Kraksaan, Lensaupdate.com - Upaya membentuk karakter warga binaan tidak hanya dilakukan melalui pembinaan keterampilan, tetapi juga penguatan mental dan spiritual. Komitmen itu diwujudkan Rumah Tahanan Negara (Rutan) Kelas IIB Kraksaan dengan menggandeng Kantor Kementerian Agama (Kemenag) Kabupaten Probolinggo menggelar pengajian bersama bagi pegawai dan warga binaan, Jum'at (26/6/2026).
Kegiatan yang berlangsung di lingkungan Rutan Kraksaan tersebut diikuti seluruh pegawai serta warga binaan dalam suasana penuh khidmat. Pengajian menjadi bagian dari program pembinaan kepribadian yang secara rutin dilaksanakan untuk menanamkan nilai-nilai keagamaan, meningkatkan keimanan dan ketakwaan sekaligus membangun karakter yang lebih baik bagi seluruh warga binaan.
Melalui kolaborasi dengan Kementerian Agama Kabupaten Probolinggo, Rutan Kraksaan terus memperkuat pembinaan spiritual sebagai bekal penting bagi warga binaan selama menjalani masa pidana hingga kembali menjalani kehidupan di tengah masyarakat.
Kepala Rutan Kraksaan Galih Setiyo Nugroho mengatakan pembinaan spiritual memiliki peran strategis dalam proses pemasyarakatan. Menurutnya, perubahan perilaku seseorang tidak cukup hanya melalui pembinaan fisik maupun keterampilan, tetapi juga harus dibarengi dengan penguatan nilai-nilai keagamaan.
"Pengajian ini menjadi bagian dari komitmen kami dalam membangun lingkungan Rutan yang religius dan penuh nilai-nilai kebaikan. Kami berharap melalui sinergi bersama Kementerian Agama, baik pegawai maupun warga binaan semakin termotivasi untuk memperbaiki diri, meningkatkan kualitas ibadah serta mengamalkan nilai-nilai agama dalam kehidupan sehari-hari," katanya.
Galih menegaskan kegiatan keagamaan rutin juga menjadi sarana membangun suasana pembinaan yang lebih humanis. Tidak hanya warga binaan, seluruh pegawai turut mendapatkan penguatan spiritual sehingga tercipta lingkungan kerja yang harmonis, penuh integritas dan menjunjung tinggi nilai-nilai moral.
Dalam kesempatan tersebut, tausiyah disampaikan oleh Ustadz Rusdi yang mengangkat pentingnya memperbaiki hubungan dengan Allah SWT melalui peningkatan ibadah, akhlak mulia dan kesungguhan dalam bertaubat.
Di hadapan para jamaah, ia mengingatkan bahwa setiap manusia memiliki kesempatan yang sama untuk berubah menjadi pribadi yang lebih baik, tanpa memandang masa lalu yang pernah dijalani.
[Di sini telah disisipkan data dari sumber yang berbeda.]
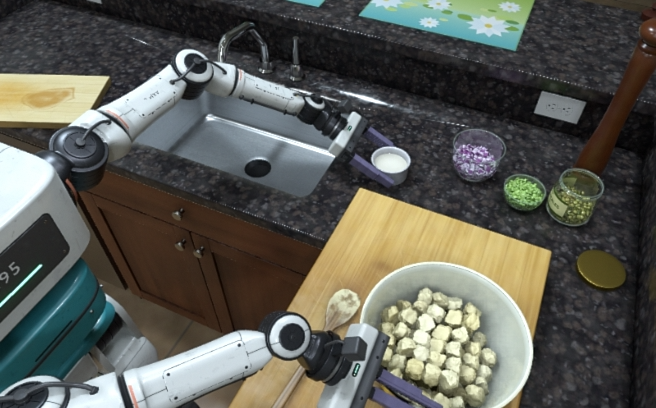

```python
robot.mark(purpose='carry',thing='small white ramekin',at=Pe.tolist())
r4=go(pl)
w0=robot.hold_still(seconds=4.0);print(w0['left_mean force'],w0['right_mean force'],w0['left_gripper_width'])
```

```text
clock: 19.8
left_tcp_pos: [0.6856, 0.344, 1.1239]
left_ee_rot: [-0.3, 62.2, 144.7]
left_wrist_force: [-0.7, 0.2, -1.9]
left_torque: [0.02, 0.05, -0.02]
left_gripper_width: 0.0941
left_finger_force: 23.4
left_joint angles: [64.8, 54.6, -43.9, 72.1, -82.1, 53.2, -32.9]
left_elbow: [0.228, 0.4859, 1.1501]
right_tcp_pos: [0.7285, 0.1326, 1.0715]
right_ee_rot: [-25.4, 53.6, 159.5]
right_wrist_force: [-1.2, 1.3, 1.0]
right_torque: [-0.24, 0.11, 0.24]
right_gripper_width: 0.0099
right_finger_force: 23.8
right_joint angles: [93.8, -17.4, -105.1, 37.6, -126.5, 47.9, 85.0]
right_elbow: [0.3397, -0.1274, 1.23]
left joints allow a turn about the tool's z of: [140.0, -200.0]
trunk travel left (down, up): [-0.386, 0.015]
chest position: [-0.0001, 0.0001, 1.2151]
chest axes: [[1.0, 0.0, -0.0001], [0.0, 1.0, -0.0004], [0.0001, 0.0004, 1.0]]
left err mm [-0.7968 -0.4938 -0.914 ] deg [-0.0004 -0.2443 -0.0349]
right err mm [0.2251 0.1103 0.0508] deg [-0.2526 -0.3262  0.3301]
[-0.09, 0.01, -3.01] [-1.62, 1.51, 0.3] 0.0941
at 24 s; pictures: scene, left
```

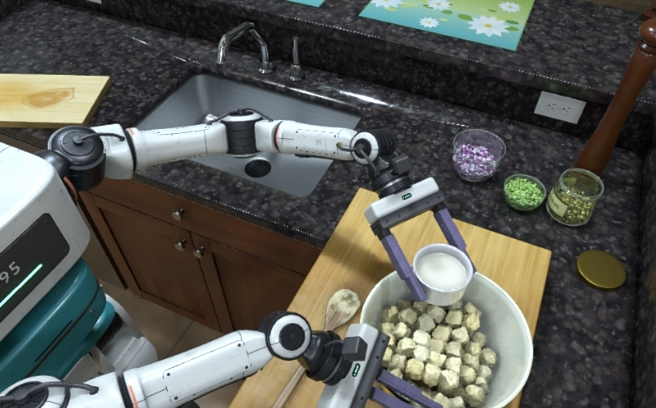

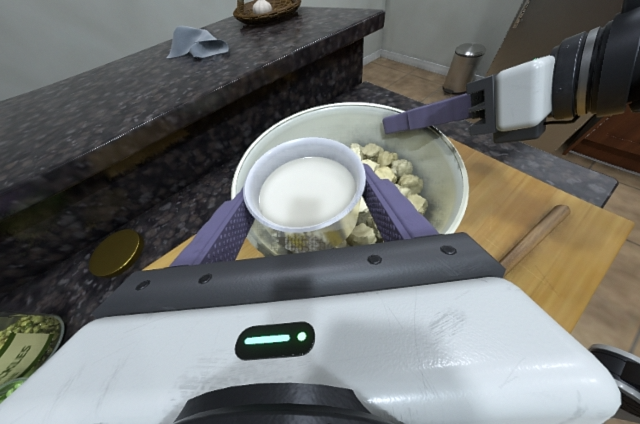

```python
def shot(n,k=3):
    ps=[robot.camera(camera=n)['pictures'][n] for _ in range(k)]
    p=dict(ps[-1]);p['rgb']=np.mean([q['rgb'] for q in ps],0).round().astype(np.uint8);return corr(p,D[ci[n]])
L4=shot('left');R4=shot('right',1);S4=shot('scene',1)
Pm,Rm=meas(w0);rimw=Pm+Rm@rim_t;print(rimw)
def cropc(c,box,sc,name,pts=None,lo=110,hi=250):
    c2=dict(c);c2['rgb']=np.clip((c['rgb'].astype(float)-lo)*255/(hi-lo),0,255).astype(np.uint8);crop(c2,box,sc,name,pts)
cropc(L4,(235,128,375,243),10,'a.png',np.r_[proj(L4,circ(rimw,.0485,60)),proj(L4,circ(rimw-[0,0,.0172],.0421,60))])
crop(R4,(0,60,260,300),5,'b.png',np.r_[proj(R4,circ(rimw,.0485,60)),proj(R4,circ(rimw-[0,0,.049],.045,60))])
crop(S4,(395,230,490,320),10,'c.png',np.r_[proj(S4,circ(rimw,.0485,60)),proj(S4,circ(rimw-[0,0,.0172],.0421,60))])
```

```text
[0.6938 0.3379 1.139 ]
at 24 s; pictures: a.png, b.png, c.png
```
"Tidak ada kata terlambat untuk menjadi pribadi yang lebih baik. Setiap manusia memiliki kesempatan yang sama untuk bertaubat, memperbaiki akhlak dan mendekatkan diri kepada Allah SWT," tuturnya.
Pesan tersebut disambut antusias oleh para warga binaan yang mengikuti pengajian dengan penuh perhatian. Tausiyah diharapkan mampu memberikan motivasi agar mereka menjadikan masa pembinaan sebagai kesempatan untuk melakukan introspeksi, memperbaiki diri dan mempersiapkan kehidupan yang lebih baik setelah bebas nanti.
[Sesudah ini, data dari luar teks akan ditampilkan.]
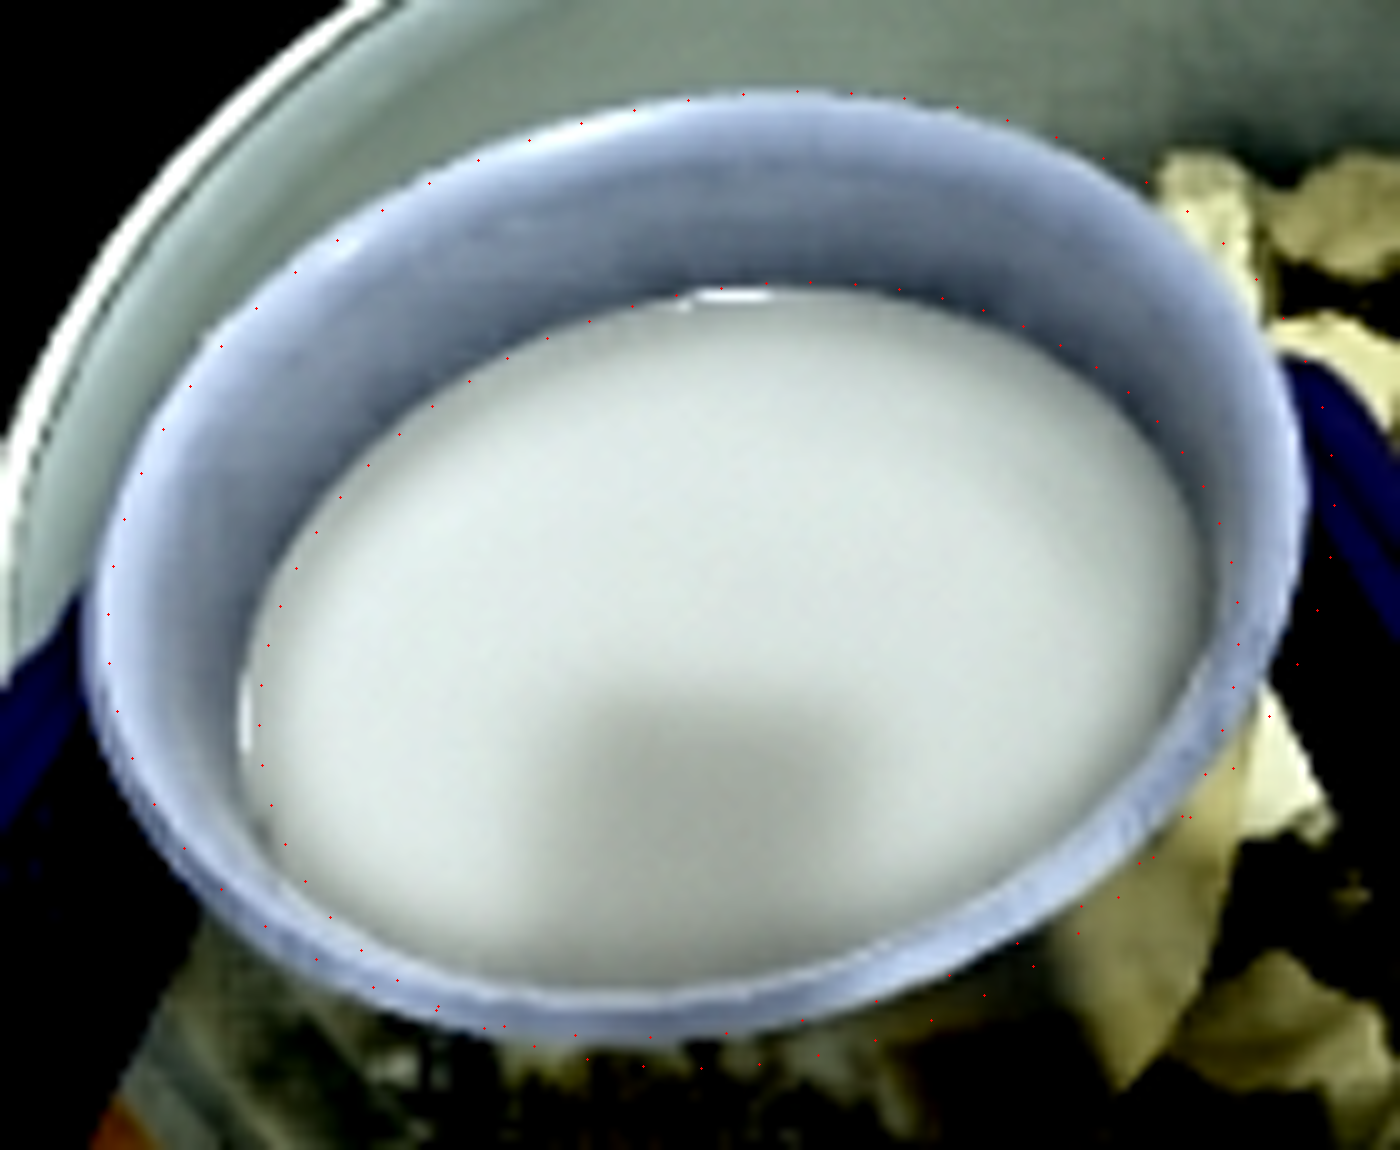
Rutan Kraksaan meyakini pembinaan spiritual merupakan salah satu fondasi penting dalam mewujudkan tujuan sistem pemasyarakatan, yakni membentuk warga binaan menjadi pribadi yang menyadari kesalahannya, tidak mengulangi perbuatan melanggar hukum serta mampu kembali diterima dan berperan aktif di tengah masyarakat.
Melalui sinergi yang terus diperkuat bersama Kementerian Agama Kabupaten Probolinggo, Rutan Kraksaan berkomitmen menghadirkan program pembinaan yang berkelanjutan, tidak hanya berorientasi pada aspek hukum, tetapi juga menyentuh pembentukan karakter, akhlak dan mental spiritual.
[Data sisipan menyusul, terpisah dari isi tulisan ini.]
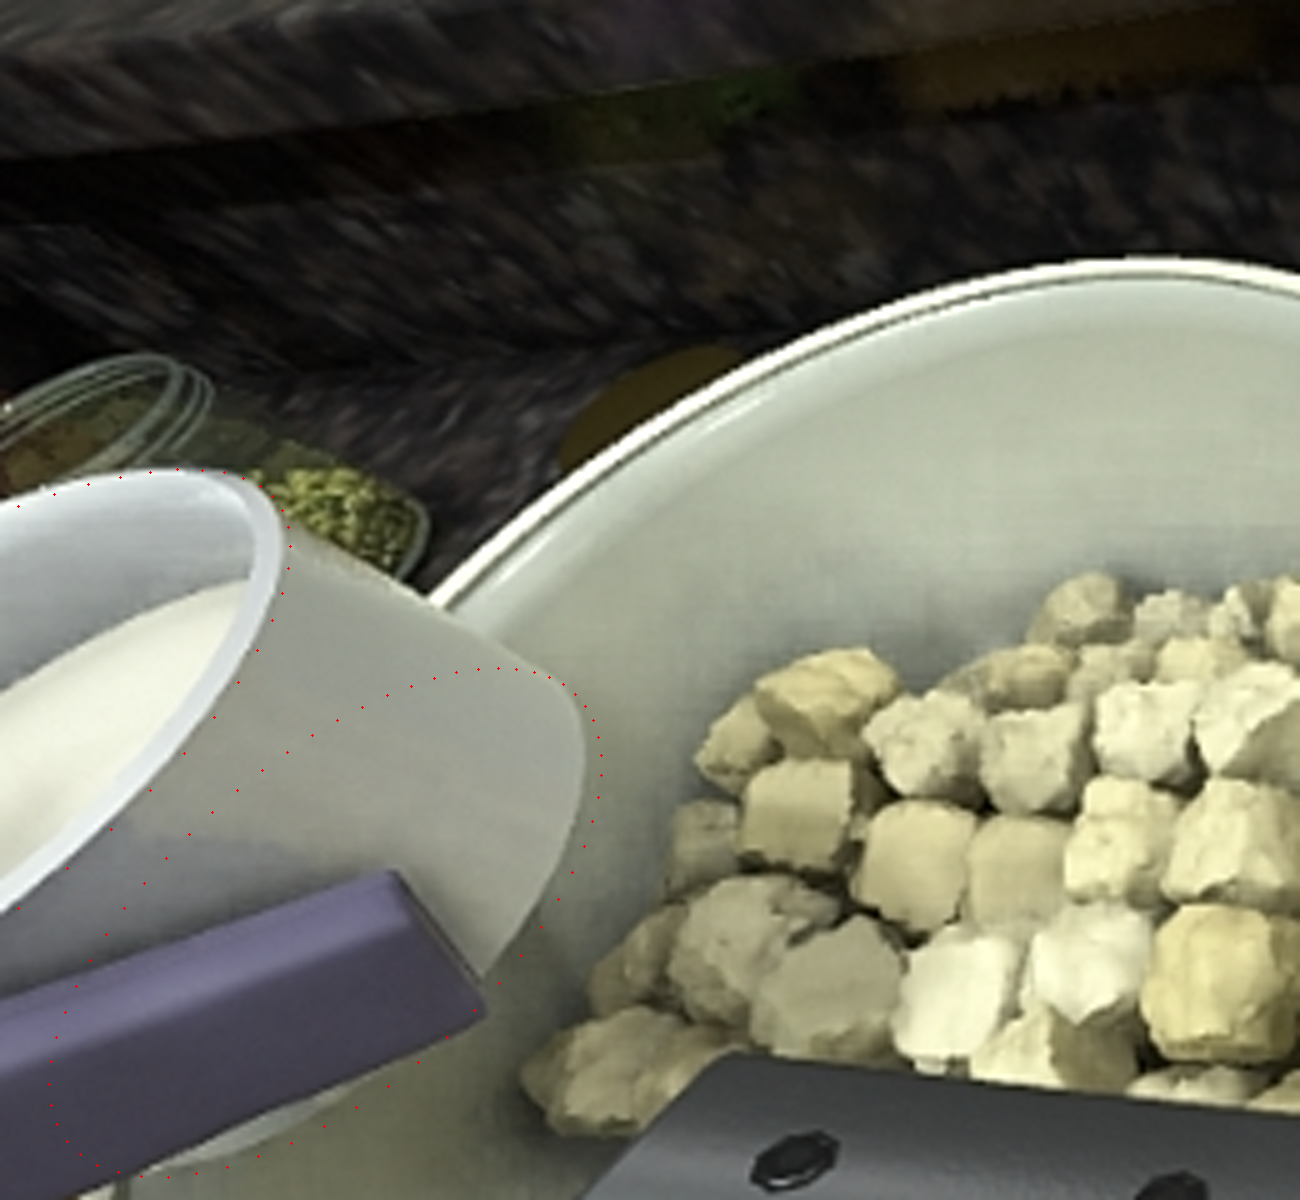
Dengan pembinaan keagamaan yang dilaksanakan secara konsisten, Rutan Kraksaan berharap mampu menciptakan lingkungan pemasyarakatan yang religius, humanis, kondusif serta menjadi ruang pembelajaran bagi warga binaan untuk membangun masa depan yang lebih baik setelah kembali ke tengah masyarakat. (nab/zid)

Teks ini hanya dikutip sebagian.